Alex Sobel

No. 31 – SOMB
- Position: Power forward / center
- League: Nationale Masculine 1

Personal information
- Born: February 8, 2000 (age 26) Setauket, New York, U.S.
- Listed height: 6 ft 8 in (2.03 m)
- Listed weight: 230 lb (104 kg)

Career information
- High school: Ward Melville (East Setauket, New York)
- College: Middlebury (2018–2023); Sacred Heart (2023–2024);
- NBA draft: 2024: undrafted
- Playing career: 2024–present

Career history
- 2024–2025: Hapoel Haifa
- 2025–present: Maritime Boulogne

Career highlights
- Second-team All-NEC (2024); D3hoops.com National Player of the Year (2023);

= Alex Sobel (basketball) =

American basketball player (born 2000)

Alex Sobel (born February 8, 2000) is an American professional basketball player for Maritime Boulogne of the Nationale Masculine 1. He played college basketball for Middlebury College and Sacred Heart University.

Sobel was second in the nation in both blocks and blocks per game, led the New England Small College Athletic Conference in points and rebounds per game, and was named the D3hoops.com National Player of the Year in the 2022–23 season. The following year, he attended Sacred Heart and played in the Northeast Conference, again leading the conference in blocks per game (and was sixth in the entire NCAA) and in two-point field-goal percentage, while finishing fourth in rebounds per game.

==Early life and high school career==
Sobel's hometown is Setauket, New York. He attended Ward Melville High School, where he played for the basketball team and was named a Suffolk County All Star. He is 6 ft 8 in tall, and weighs 230 lb.

==College career==
===Middlebury College===
Sobel first attended Middlebury College, studying for a double major in computer science and American studies. There, playing for the Middlebury College Panthers in the New England Small College Athletic Conference, in 2018–19 he averaged 13.9 minutes, 6.1 points, 5.5 rebounds per game (leading the conference in blocks), and had a field goal percentage of .564. In 2019–20, he averaged 19.5 minutes, 11.4 points, and 6.8 rebounds per game. Between 2020 and 2021, because of the COVID-19 pandemic, Sobel took a year and a half off from school.

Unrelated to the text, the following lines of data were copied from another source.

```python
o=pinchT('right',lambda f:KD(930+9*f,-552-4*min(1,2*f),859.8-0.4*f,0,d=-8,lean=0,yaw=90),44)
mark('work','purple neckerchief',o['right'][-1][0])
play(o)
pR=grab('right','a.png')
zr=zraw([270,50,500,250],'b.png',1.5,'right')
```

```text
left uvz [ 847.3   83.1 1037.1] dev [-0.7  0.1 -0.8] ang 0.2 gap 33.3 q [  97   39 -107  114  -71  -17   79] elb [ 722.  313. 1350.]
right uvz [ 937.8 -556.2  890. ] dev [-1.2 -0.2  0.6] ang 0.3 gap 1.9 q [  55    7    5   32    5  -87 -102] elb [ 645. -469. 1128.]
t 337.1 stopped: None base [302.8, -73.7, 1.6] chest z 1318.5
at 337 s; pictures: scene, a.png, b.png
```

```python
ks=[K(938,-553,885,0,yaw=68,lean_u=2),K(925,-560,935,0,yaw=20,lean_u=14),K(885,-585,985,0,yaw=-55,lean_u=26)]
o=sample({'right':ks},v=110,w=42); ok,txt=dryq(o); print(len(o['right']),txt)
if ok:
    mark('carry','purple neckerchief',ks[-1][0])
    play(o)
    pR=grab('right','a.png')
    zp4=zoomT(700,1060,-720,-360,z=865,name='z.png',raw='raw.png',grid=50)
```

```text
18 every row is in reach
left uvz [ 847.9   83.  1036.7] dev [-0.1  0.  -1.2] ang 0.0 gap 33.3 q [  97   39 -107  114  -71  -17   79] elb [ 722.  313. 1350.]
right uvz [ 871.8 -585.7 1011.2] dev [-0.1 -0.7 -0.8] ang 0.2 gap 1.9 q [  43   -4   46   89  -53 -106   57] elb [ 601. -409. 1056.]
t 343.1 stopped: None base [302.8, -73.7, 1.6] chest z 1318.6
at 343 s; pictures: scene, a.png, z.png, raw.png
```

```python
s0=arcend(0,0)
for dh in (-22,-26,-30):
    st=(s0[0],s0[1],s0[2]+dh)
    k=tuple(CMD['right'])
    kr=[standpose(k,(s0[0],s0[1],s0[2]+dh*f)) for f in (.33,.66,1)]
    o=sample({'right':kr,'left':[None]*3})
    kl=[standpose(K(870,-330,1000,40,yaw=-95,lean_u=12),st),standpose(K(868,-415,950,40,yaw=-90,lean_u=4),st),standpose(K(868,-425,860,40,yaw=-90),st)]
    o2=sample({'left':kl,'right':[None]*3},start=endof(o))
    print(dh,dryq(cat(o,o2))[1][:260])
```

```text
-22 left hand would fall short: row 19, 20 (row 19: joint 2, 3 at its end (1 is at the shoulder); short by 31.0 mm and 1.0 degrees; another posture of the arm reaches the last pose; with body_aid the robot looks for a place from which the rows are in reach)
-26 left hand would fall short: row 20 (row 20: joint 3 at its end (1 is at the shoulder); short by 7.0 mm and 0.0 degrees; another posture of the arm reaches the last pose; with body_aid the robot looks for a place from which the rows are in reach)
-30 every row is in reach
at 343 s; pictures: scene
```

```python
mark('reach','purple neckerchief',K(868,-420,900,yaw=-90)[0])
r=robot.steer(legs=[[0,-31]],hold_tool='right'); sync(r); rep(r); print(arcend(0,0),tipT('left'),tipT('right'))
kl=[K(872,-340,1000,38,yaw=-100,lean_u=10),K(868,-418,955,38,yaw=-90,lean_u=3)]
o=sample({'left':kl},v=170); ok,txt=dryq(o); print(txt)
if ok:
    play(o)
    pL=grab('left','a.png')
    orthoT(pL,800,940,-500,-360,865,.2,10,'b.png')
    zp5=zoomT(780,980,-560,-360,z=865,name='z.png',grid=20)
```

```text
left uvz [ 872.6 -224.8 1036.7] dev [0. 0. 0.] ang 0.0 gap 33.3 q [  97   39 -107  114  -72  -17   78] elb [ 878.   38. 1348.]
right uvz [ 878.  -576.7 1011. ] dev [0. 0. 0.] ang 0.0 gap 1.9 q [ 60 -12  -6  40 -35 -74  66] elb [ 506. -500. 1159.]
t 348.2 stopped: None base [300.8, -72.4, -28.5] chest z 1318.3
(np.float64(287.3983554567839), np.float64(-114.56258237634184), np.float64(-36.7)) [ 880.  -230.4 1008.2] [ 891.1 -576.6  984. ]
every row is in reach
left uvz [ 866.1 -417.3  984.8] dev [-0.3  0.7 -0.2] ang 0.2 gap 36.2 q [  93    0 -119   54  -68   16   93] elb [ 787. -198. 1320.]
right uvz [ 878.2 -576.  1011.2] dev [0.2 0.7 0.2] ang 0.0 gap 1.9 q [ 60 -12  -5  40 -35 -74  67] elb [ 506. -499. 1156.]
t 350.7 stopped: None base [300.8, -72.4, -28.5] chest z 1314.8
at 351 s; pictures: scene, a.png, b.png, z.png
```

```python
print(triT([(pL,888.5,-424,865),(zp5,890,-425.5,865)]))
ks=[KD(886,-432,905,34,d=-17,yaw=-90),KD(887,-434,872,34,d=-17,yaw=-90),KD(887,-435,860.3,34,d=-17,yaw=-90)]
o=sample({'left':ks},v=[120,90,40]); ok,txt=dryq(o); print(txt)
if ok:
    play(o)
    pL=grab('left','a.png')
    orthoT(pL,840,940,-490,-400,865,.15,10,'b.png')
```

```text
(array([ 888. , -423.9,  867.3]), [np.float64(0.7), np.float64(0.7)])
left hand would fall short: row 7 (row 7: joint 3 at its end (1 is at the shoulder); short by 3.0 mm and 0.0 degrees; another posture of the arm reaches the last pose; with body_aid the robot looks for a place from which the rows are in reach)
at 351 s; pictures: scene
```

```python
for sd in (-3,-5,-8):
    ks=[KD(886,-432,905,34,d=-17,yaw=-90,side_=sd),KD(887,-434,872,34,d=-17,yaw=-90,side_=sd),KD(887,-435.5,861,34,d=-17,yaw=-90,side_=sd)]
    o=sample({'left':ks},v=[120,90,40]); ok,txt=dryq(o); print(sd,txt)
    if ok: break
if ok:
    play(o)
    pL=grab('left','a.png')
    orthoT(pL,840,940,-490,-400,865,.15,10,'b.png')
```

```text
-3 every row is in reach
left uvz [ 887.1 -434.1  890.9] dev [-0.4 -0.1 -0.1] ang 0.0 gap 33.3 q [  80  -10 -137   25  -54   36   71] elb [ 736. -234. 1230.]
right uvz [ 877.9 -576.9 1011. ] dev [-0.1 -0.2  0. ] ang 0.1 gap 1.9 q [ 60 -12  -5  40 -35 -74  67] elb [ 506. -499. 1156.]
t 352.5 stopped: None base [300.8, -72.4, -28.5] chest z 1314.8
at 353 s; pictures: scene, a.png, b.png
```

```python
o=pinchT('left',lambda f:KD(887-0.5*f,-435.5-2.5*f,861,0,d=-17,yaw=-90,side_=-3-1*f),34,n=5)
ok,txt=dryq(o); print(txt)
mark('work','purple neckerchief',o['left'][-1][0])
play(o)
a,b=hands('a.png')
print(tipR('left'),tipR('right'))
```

In 2021–22, he averaged 28.8 minutes, 18.3 points, 12.1 rebounds per game, and was captain of the team. In 2021–22, Sobel was named First-Team All-NESCAC, D3hoops.com First-Team All-Region 1, NABC First-Team All-District I, and D3hoops.com Fourth-Team All-American.

In 2022–23, Sobel was 2nd in the nation in blocks (101) and blocks per game (3.88), and led the NESCAC in points (19.4), rebounds (11.8), and blocks per game (3.88). He was named a Small College Basketball's Clarence “Bevo” Francis Award Finalist, the D3hoops.com National Player of the Year, a D3hoops.com First-Team All-American, a NABC First-Team All-American, to the D3hoops.com First-Team All-Region 1, the D3hoops.com Region 1 Most Outstanding Player, to the NABC First-Team All-District I, the NABC District I Player of the Year the NESCAC Player & Defensive Player of the Year, to the First-Team All-NESCAC, and a 2x USBWA National Player of the Week. He was also a finalist for the Bevo Francis Award, which recognizes the top small college basketball player in the United States for a given season.

===Sacred Heart University===
Sobel then attended Sacred Heart University, and played basketball for the Sacred Heart Pioneers in the Northeast Conference. In 2023–24 he played 31 games (30 starts), and averaged 12.3 points and 7.4 rebounds (4th in the conference), 1.2 steals, and 2.8 blocks (leading the conference, and 6th in the NCAA) per game, as he had a .591 two-point field goal percentage (leading the conference). He was named to the All-NEC Second Team. He scored a season high 23 points in a loss against Albany on December 19, 2023.

==Professional career==
=== Hapoel Haifa (2024–present)===
On September 19, 2024, he signed with Hapoel Haifa of the Israeli Basketball Premier League (ISBL).